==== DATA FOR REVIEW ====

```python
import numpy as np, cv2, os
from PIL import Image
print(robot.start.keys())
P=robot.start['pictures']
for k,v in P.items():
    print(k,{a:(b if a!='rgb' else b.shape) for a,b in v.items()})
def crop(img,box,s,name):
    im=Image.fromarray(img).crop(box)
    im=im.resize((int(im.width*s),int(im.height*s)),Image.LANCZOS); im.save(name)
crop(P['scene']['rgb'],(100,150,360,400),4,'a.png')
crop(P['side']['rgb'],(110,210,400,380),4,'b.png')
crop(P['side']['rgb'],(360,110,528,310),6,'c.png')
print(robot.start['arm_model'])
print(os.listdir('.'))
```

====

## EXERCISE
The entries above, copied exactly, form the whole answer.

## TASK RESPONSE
```python
import numpy as np, cv2, os
from PIL import Image
print(robot.start.keys())
P=robot.start['pictures']
for k,v in P.items():
    print(k,{a:(b if a!='rgb' else b.shape) for a,b in v.items()})
def crop(img,box,s,name):
    im=Image.fromarray(img).crop(box)
    im=im.resize((int(im.width*s),int(im.height*s)),Image.LANCZOS); im.save(name)
crop(P['scene']['rgb'],(100,150,360,400),4,'a.png')
crop(P['side']['rgb'],(110,210,400,380),4,'b.png')
crop(P['side']['rgb'],(360,110,528,310),6,'c.png')
print(robot.start['arm_model'])
print(os.listdir('.'))
```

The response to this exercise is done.